Some say reports about the declining number of bees in UK have incentivised amateur bee keepers to have a go, but it could be that the improvement in the EU chemical regulations have made the difference for bee populations. Beekeeping is a national craze that is so fascinating and rewarding the numbers of urban and rural beekeepers are still growing. 
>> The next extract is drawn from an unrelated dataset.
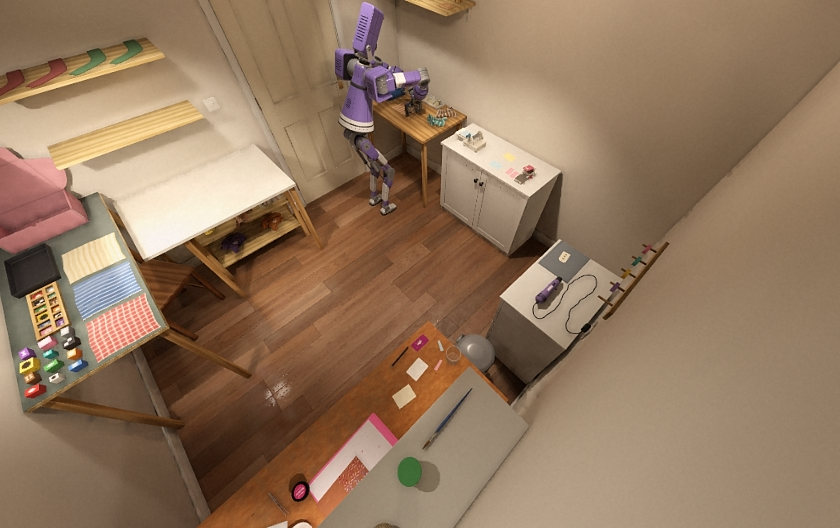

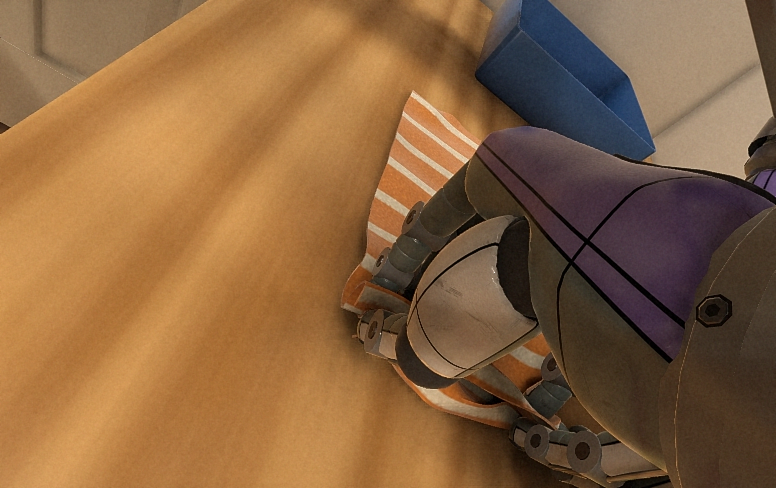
Nicola Reed, supermum of six, artist, photographer and bee enthusiast divides her time between London and the country, where she keeps seven hives in the family orchard, between 30,000 and 40,000 bees inhabit a hive. Reed’s first nucleus of bees were a 50th birthday present to her husband, following a local weekend course in beekeeping, Reed has turned her hobby into a family activity. A mix of European and British bees live contentedly in the traditional pretty hives designed by William Broughton Carter. Reed says if you want to make honey you have to be involved, it only takes about an hour a week but you can lose bees through ignorance. In her vestibule hang eight protective bee suits in various sizes for her husband, their three boys and three girls; the family watch out for overcrowding of hives to avoid swarming, they treat the colony for the fatal Verroa parasite and they check the Queen is healthy by looking for larvae. In a hive a Queen will have up to four replacement foetus cells which are much larger than the other cells, should the Queen die the worker bees will feed up the replacements and in nature the first hatched will destroy the other large cells and become Queen of the Colony. 
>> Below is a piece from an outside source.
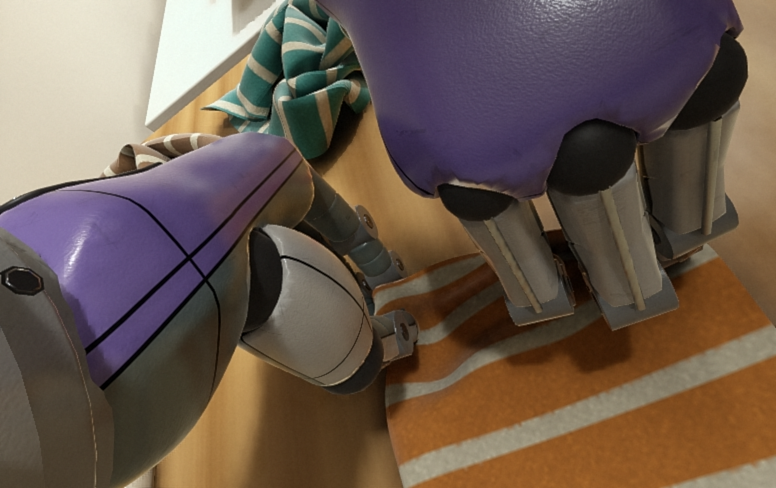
Nicola Reed examining Maasai honey hive in Kenya.

Reed harvests 2/3 times a year and her hives yield circa 300 pots of honey; her new enterprise is honey whisky, which she says is the “bees knees”, delicious as a winter warmer or hot toddy. The whole supa (the box containing the honeycomb frames) including the propolis, wax, honey and wood is immersed in five gallons of Scotch blended whisky and left to infuse for a month, then passed through a special filter before being sold on her website The Beeble.
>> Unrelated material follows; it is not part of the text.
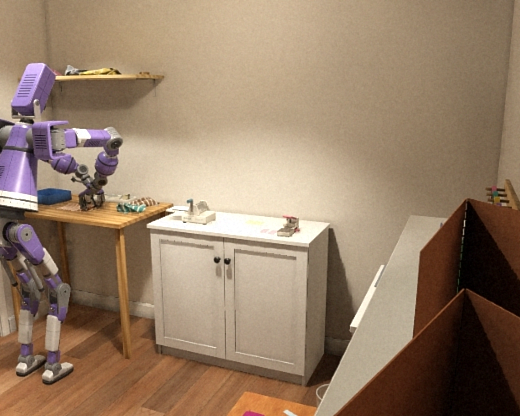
This passion for bees has taken Reed to Kenya to understand how the Maasai tribe in the Maasai Mara manage their hives of hollowed out trunks, the Honeyguide bird family lead the harvester to the honeyed hives, in return the harvester donates some of the honey to the obliging bird. Reed relates Maasai folklore believes being stung acts as a prophylactic for malaria, they also believe that harvesting naked makes it easier to brush bees off; in her few years of beekeeping Reed has only been stung out of carelessness and to date has never tried the naked harvest.Nicola Reed harvesting in beige suit with family members in blue.